Sometimes I get some "dry" clementines with barely any juice, and sometimes they are juicy but bitter. How do I make sure they're juicy and not bitter?

4 Answers 4


Bitterness can come from underripe fruit (although a lot of times they'll just be sour or less flavorful), lack of juice is usually something that has been stored too long and dried out.

A ripe mandarin or clementine should be firm but not hard with a good, bright citrusy fragrance. Rubbing your finger on the skin should impart some citrus oil (unless it's waxed of coated...) I think usually the smell is the best guideline for flavor, although I have still sometimes had a fruit that smells great and tastes pretty bland. But I think usually if they are really fragrant that's a good sign.

The skin should be somewhat loose-feeling. If the skin is tight on the fruit, it is either not ripe or it is drying out (or it's not a mandarin or clementine).

Don't squeeze the fruit and bruise it, but when you pick it up, there should be a bit of give in the skin. Mandarins and clementines have very thin skins, but these still have the sort of spongy texture of other citrus. Because they are thin, they dry out quickly. It's hard to describe what drying citrus skin feels like - progressively rougher and harder than fresh, eventually turning into a crisp and brittle almost stony layer. I'm sure you would notice far before it gets to that stage, but it's not going to happen overnight. (But the fruit shouldn't be squishy or have soft spots, that is generally spoilage or damage.)

It should not feel dry and hard. A juicy citrus will feel heavy for its size, although for really small ones that's kind of hard to judge.

One more thing to note, though, is that most of the time, the whole batch of whatever type of fruit at the grocery store or at a particular market stall at any given time will very likely come from the same source. While there might be some better and some worse ones, overall they'll probably be pretty similar, unless you can clearly see that some are older or from a different source.

If you're not sure about a batch, just buy a couple and then get more after you see that they're good. (And if you find some great ones, buy a lot and freeze some for juice for later.)


The most reliable indicator of whether citrus fruits are sweet/bitter is their smell. Ripe citrus fruits have a distinct sweet odor mixed in with the citrus flavor.

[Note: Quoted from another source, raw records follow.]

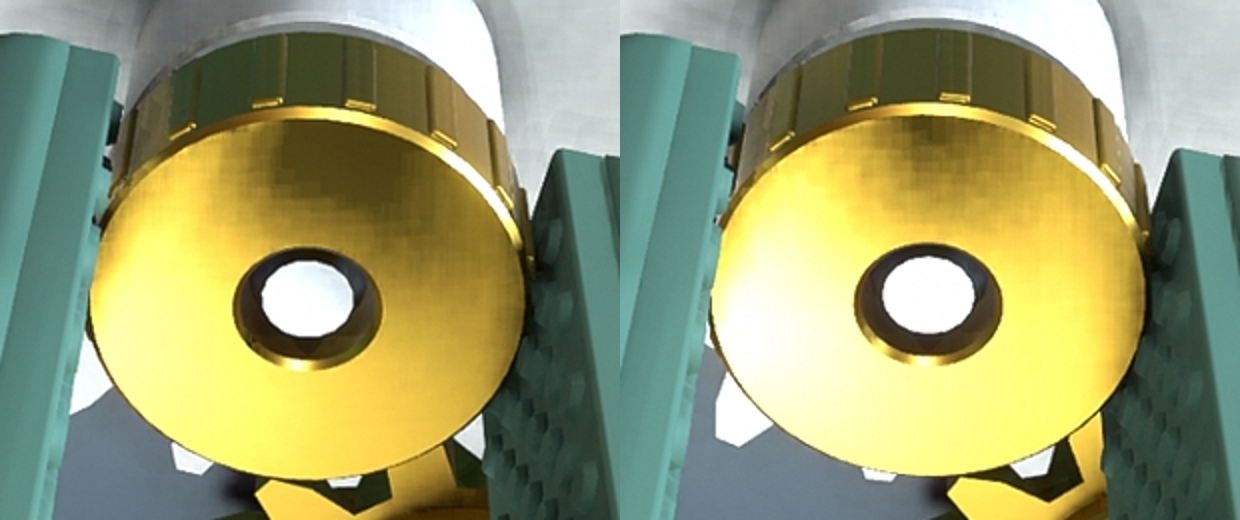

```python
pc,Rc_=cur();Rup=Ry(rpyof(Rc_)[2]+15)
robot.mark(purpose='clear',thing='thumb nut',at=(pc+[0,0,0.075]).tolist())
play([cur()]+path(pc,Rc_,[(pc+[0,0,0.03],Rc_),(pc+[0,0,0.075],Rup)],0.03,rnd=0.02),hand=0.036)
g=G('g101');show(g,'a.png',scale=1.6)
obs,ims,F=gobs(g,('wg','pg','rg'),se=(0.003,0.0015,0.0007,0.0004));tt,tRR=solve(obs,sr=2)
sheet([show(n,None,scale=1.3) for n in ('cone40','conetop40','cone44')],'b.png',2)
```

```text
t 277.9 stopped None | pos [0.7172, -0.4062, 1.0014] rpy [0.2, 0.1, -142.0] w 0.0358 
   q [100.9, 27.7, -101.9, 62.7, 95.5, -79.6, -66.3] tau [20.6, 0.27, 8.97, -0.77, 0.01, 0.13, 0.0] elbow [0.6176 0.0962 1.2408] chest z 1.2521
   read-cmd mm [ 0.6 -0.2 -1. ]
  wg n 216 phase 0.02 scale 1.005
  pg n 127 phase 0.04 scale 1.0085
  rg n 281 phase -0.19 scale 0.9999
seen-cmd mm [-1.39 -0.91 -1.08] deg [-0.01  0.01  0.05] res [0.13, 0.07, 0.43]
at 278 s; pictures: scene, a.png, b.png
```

Hold the fruit some distance away and get a feel for the flavor. The rind of citrus fruits is almost always bitter, so if you hold the fruit too close, all you would smell is the bitterness.

Another aspect is the skin of the fruit. It should be moist and somewhat yielding. Note that clementines bruise very easily because of their thin skins, so be sure not to press too hard. If the fruit feels hard or stretched, it has probably dried out.

Also, most of the weight of a citrus fruit comes from water, so a dried out fruit will feel much lighter than a good one. Dried fruits also tend to "rattle" a bit when you move them around, so make sure that there are no hollows or depressions under the skin.

And of course, there's always the color :). Green citrus is almost always bitter. Try to pick one that is yellow, orange or the like (depending on the type). Dried fruits also tend to go yellow though, so keep an eye out for that.

  • I also wanted to add that the bitterness seems to also come out as the fruit begins to turn and perish. This seems to be the difference between a mandarine/clementines and an orange... Oranges give off a distinctive smell as the turn, however a mandarine will only really seem "off" on the outside a considerable time after it has turned.
    – Adrian Hum
    Commented Nov 17, 2015 at 5:57

Note that they are two different fruits. A good mandarine is juicy, but not especially sweet. A good clementine is sweet, but drier than a mandarine.

There certainly are bad mandarines, which are dry in addition to being unsweet (I find them more sour than bitter), and bad clementines, which are not really sweet in addition to not being especially juicy. There are good specimens of each fruit, of course, and it is worth trying to find them. But they are good within the range typical for their fruit type. If this is what you were interested in, see the other answers here, they're pretty good.

But if you think of all mandarines and clementines you've ever had, let's call them "maclems", and insist on finding a fruit which is as sweet as the sweetest maclem, and as juicy as the juiciest maclem, this fruit does not exist.


Colour is not a true indication of ripening. Smell is a better indication by sounds of it. Mine a falling of tree half green. Other years have not. Might be due to lighter rains maybe.